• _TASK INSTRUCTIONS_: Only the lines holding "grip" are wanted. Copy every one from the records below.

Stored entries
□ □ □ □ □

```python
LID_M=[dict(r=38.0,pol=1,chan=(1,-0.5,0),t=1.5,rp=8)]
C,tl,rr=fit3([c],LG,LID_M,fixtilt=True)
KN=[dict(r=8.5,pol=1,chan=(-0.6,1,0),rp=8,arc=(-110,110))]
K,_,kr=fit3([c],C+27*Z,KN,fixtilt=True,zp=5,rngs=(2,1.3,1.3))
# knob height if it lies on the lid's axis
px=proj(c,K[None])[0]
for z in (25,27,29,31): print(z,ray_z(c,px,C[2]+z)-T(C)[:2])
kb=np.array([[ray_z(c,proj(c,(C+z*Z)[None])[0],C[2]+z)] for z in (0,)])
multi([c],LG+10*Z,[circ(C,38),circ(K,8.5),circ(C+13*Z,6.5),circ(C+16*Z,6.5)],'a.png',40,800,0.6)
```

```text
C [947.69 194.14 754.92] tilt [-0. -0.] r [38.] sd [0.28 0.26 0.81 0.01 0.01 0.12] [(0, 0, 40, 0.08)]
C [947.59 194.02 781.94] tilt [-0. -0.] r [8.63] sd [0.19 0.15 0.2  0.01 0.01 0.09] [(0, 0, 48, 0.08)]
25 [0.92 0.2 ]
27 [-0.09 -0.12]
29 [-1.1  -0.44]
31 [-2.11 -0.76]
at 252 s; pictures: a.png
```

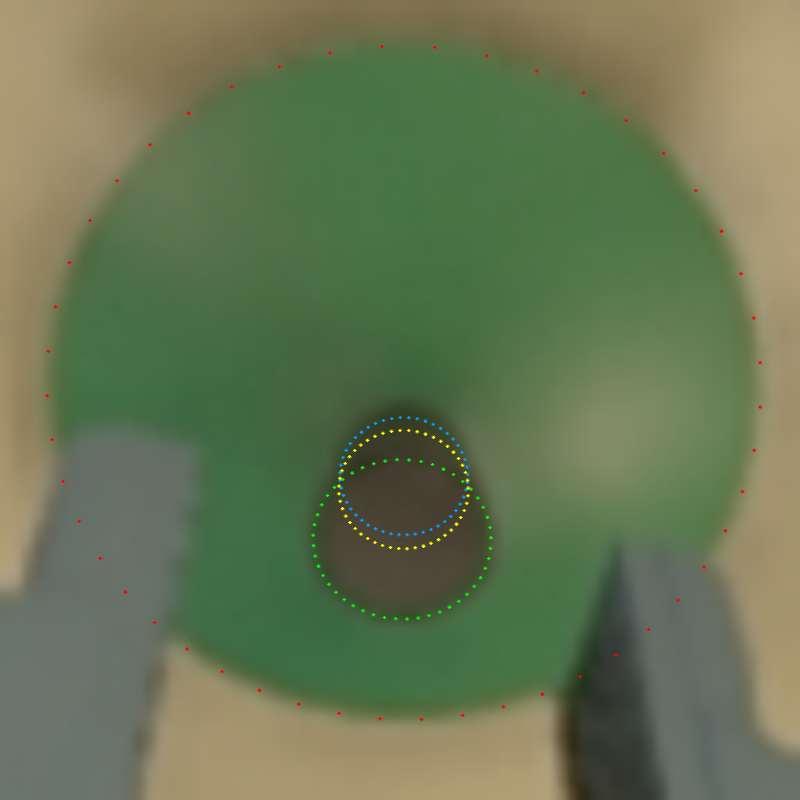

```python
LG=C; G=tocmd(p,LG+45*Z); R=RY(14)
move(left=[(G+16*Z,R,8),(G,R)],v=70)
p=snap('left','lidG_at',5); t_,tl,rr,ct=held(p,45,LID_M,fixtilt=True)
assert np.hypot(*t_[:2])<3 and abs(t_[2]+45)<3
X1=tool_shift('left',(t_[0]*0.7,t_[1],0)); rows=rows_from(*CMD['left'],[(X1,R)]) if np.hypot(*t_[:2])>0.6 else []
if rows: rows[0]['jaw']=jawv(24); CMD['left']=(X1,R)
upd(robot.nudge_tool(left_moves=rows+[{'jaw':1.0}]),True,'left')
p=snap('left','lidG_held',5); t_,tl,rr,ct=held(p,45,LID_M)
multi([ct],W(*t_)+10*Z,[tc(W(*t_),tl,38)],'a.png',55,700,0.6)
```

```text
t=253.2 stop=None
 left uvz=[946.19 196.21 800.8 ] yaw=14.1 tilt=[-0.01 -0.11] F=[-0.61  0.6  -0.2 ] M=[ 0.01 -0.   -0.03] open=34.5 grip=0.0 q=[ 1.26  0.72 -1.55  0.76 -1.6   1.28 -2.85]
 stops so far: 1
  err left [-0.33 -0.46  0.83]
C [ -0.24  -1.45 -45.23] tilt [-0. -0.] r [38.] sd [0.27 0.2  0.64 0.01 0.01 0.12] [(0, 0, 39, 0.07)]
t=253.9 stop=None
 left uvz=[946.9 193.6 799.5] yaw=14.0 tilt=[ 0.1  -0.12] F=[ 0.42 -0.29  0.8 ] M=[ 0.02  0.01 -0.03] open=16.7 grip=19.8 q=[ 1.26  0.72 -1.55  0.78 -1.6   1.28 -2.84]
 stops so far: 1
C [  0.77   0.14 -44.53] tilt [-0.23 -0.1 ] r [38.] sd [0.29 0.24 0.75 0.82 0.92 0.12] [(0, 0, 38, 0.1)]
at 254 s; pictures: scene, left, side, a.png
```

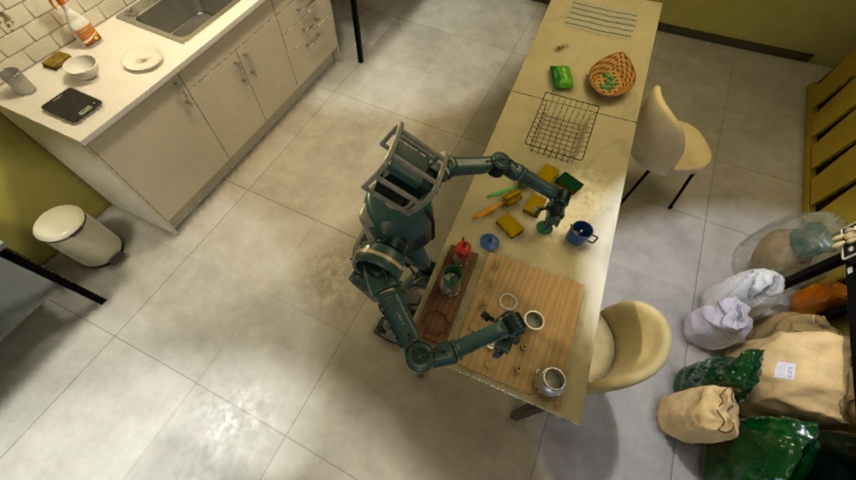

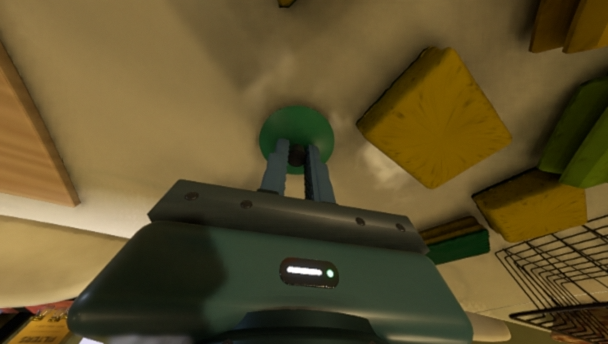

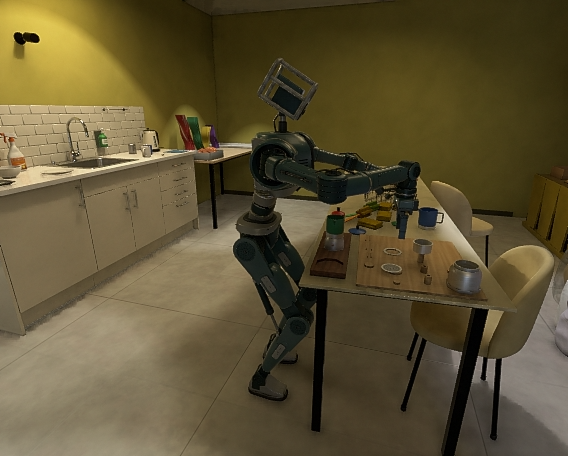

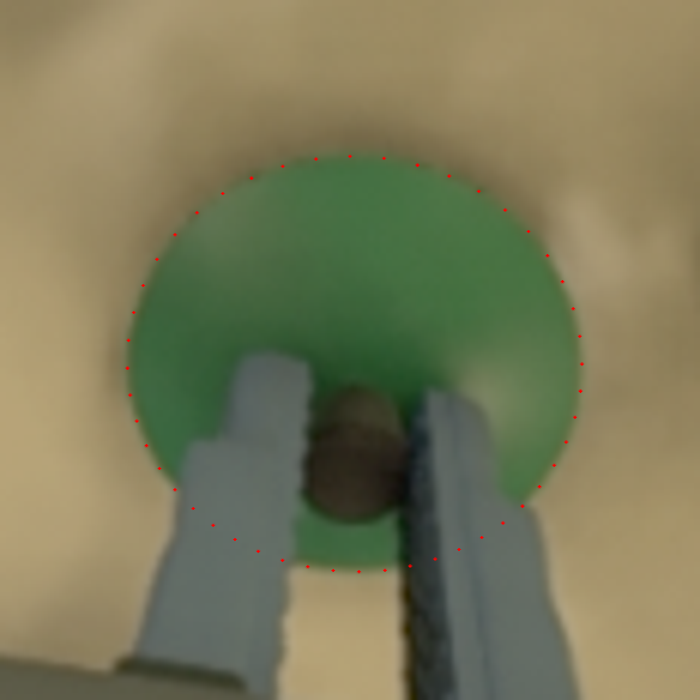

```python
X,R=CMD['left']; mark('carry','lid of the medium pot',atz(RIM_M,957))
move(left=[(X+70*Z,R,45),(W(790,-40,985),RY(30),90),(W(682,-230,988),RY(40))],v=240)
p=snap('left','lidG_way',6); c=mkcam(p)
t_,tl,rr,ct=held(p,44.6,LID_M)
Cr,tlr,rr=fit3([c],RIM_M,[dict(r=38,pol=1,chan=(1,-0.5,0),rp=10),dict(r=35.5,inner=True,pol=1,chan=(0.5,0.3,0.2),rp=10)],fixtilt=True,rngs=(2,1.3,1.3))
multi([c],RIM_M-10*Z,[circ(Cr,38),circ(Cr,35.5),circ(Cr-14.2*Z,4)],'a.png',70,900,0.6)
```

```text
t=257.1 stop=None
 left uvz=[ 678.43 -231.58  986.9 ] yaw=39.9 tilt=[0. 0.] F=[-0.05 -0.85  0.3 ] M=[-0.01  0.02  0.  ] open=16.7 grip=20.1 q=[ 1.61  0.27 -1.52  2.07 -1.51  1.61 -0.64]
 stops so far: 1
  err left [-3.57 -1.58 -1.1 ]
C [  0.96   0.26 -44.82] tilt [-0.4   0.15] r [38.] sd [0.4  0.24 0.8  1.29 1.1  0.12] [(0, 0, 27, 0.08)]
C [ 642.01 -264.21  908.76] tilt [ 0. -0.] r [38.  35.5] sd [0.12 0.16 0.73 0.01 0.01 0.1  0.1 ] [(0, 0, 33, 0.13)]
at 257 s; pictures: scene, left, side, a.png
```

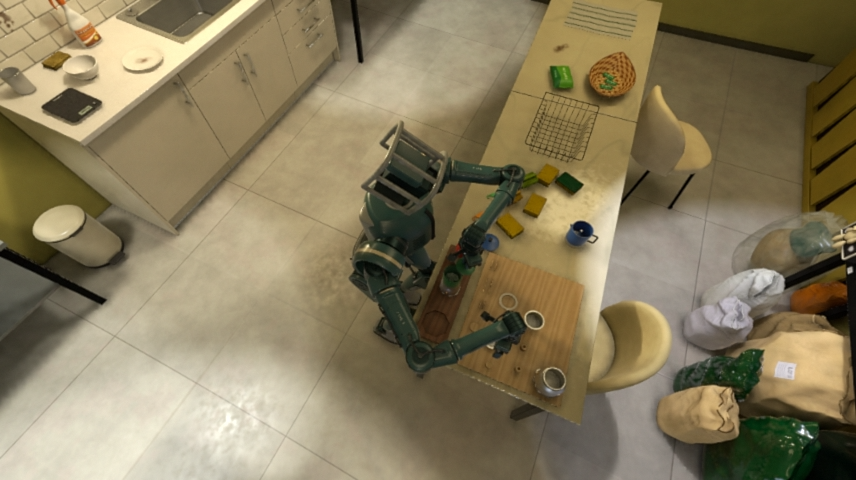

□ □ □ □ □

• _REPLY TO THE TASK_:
 left uvz=[946.19 196.21 800.8 ] yaw=14.1 tilt=[-0.01 -0.11] F=[-0.61  0.6  -0.2 ] M=[ 0.01 -0.   -0.03] open=34.5 grip=0.0 q=[ 1.26  0.72 -1.55  0.76 -1.6   1.28 -2.85]
 left uvz=[946.9 193.6 799.5] yaw=14.0 tilt=[ 0.1  -0.12] F=[ 0.42 -0.29  0.8 ] M=[ 0.02  0.01 -0.03] open=16.7 grip=19.8 q=[ 1.26  0.72 -1.55  0.78 -1.6   1.28 -2.84]
 left uvz=[ 678.43 -231.58  986.9 ] yaw=39.9 tilt=[0. 0.] F=[-0.05 -0.85  0.3 ] M=[-0.01  0.02  0.  ] open=16.7 grip=20.1 q=[ 1.61  0.27 -1.52  2.07 -1.51  1.61 -0.64]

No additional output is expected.